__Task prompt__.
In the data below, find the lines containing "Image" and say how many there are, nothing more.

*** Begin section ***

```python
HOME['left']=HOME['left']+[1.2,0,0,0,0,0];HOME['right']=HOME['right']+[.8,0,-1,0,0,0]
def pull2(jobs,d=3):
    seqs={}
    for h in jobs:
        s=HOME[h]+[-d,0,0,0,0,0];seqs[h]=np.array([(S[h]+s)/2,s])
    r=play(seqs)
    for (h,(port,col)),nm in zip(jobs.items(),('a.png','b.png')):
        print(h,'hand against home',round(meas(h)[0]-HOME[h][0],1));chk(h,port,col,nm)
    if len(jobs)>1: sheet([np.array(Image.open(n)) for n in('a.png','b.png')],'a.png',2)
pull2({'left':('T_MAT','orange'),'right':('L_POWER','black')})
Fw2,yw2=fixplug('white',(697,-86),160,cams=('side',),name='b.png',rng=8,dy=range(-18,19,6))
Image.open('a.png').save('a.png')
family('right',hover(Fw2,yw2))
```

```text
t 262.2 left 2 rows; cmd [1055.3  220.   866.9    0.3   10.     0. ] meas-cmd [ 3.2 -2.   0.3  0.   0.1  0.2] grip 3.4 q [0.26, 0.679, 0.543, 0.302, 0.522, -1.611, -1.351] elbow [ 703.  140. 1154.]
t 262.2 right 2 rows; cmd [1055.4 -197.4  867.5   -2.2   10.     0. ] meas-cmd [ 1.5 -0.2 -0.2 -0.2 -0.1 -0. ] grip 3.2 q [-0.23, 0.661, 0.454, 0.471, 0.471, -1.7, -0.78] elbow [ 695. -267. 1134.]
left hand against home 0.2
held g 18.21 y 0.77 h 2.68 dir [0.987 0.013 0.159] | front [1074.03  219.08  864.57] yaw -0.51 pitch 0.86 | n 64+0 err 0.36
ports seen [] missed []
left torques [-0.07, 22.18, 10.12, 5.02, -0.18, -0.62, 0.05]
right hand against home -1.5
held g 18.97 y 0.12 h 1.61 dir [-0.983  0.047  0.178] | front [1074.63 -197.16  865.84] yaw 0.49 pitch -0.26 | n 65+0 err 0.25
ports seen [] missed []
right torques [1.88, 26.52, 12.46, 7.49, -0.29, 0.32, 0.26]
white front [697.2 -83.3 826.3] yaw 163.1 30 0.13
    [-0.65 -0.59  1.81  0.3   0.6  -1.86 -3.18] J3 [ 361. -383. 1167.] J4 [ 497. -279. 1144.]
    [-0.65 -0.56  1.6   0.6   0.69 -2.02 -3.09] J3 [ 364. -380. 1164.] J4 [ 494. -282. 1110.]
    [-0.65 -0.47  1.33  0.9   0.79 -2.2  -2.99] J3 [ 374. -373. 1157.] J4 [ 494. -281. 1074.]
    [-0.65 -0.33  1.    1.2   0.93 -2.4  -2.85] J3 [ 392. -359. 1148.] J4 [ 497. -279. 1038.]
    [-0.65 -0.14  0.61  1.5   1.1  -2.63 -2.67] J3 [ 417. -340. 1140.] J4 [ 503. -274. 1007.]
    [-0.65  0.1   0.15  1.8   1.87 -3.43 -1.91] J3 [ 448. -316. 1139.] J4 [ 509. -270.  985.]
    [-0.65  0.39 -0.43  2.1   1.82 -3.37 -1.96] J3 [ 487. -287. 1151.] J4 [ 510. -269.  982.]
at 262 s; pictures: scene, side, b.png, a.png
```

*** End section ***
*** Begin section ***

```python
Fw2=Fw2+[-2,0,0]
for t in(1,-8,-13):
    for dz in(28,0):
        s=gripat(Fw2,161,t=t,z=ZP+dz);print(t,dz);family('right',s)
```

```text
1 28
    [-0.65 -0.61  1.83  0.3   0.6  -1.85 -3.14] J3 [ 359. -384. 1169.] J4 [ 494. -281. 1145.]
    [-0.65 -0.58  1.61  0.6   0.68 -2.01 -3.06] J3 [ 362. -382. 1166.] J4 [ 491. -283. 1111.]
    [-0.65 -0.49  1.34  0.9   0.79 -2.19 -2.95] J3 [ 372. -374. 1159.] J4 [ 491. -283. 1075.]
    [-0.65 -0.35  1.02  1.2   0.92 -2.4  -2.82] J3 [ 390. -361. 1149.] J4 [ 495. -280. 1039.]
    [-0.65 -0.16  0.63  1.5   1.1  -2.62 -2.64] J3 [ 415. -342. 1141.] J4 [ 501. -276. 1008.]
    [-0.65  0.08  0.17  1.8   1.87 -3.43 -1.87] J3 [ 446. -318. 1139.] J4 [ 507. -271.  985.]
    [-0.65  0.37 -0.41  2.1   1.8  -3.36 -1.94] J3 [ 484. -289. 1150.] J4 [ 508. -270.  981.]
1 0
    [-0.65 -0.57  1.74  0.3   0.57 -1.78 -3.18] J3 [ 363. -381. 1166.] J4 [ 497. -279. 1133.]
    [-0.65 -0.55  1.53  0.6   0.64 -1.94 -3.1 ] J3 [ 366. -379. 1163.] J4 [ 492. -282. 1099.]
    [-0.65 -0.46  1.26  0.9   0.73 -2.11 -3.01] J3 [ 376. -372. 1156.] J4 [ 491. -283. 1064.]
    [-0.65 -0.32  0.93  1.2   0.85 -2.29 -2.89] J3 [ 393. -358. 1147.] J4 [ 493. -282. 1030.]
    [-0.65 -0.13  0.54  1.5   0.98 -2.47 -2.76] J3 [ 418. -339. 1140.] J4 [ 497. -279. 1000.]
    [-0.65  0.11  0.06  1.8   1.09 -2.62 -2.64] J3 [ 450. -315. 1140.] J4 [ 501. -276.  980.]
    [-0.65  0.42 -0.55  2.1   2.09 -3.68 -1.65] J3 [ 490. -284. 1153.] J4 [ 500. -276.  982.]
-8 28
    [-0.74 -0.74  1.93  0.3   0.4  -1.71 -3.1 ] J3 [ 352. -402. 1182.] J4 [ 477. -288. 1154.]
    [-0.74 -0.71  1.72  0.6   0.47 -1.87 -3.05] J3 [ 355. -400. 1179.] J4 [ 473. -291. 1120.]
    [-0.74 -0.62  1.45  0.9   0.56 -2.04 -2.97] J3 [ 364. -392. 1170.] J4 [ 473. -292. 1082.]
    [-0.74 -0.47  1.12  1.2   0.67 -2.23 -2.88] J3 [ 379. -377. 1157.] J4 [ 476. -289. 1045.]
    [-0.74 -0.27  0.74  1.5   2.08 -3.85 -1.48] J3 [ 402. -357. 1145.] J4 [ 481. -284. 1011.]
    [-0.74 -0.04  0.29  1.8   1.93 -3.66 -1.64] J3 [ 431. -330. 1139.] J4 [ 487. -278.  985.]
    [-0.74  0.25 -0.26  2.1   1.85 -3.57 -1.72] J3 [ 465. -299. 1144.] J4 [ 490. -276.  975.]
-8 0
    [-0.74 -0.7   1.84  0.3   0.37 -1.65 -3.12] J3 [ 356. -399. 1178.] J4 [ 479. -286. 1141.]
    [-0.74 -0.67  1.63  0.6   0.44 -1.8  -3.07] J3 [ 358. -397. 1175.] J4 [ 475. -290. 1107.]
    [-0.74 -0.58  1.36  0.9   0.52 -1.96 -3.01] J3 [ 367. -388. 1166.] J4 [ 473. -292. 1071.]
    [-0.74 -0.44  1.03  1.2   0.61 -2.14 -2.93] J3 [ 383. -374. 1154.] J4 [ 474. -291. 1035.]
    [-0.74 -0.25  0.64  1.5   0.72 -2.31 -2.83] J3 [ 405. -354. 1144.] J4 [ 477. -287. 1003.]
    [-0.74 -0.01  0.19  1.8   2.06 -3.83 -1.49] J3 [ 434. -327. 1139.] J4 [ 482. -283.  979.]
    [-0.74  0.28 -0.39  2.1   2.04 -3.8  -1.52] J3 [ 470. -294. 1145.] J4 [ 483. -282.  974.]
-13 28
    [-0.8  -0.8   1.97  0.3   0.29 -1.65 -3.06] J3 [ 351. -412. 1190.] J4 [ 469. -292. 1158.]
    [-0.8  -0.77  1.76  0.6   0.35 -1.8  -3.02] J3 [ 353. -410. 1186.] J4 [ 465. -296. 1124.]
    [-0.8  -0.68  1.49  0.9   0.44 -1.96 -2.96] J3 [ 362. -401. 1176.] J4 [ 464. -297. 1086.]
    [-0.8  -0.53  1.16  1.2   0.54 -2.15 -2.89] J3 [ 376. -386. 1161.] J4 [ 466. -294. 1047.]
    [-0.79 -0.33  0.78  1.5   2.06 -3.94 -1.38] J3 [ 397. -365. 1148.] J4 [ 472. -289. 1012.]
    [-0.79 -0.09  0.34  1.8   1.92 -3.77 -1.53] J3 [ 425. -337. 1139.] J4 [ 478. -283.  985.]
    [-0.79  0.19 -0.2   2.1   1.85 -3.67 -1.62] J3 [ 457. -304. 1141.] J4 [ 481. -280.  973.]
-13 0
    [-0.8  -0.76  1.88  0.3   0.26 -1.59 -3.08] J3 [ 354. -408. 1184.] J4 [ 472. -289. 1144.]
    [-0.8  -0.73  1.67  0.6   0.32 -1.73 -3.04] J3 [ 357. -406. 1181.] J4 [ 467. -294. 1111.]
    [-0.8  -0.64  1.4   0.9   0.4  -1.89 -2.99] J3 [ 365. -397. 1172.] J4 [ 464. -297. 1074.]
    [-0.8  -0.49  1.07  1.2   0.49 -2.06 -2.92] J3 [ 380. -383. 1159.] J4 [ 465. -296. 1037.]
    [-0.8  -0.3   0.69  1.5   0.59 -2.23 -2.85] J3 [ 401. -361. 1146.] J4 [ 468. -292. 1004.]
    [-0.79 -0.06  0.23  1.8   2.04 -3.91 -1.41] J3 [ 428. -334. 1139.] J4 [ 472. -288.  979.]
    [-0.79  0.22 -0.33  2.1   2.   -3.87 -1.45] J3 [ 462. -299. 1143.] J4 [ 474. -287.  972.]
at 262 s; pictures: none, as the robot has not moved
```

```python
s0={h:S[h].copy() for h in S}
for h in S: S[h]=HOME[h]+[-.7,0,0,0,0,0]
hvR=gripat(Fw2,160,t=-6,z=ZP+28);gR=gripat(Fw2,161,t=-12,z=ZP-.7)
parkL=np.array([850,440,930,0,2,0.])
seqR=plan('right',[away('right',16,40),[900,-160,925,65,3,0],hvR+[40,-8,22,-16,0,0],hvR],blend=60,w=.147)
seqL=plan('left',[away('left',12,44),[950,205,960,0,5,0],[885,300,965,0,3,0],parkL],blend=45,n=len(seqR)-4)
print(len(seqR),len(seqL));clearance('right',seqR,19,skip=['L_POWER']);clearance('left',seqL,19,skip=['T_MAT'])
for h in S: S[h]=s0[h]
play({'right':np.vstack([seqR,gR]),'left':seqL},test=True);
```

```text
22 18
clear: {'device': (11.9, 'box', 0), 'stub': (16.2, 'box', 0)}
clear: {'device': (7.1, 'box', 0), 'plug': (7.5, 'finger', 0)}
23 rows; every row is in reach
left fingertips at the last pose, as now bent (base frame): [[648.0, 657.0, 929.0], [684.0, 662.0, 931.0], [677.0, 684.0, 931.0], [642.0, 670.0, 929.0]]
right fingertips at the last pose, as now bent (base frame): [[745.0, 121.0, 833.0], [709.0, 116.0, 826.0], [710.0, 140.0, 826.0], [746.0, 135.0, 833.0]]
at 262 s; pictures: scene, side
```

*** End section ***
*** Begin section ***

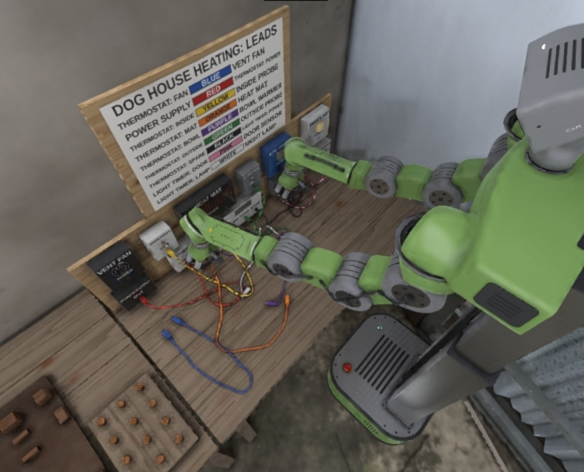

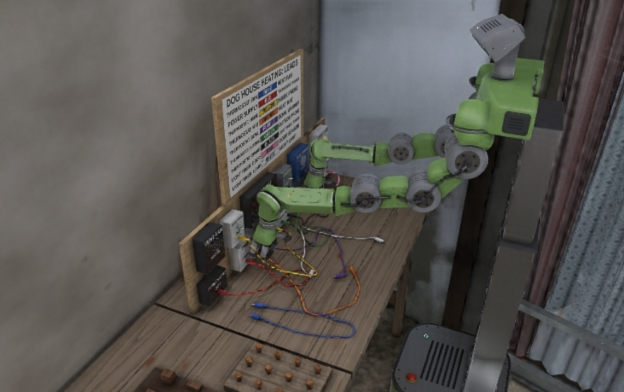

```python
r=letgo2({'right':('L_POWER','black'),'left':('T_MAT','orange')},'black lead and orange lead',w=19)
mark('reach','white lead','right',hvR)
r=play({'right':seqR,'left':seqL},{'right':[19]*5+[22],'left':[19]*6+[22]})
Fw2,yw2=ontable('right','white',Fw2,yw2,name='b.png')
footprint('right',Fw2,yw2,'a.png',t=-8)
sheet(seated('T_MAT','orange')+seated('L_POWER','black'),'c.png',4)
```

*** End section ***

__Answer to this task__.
2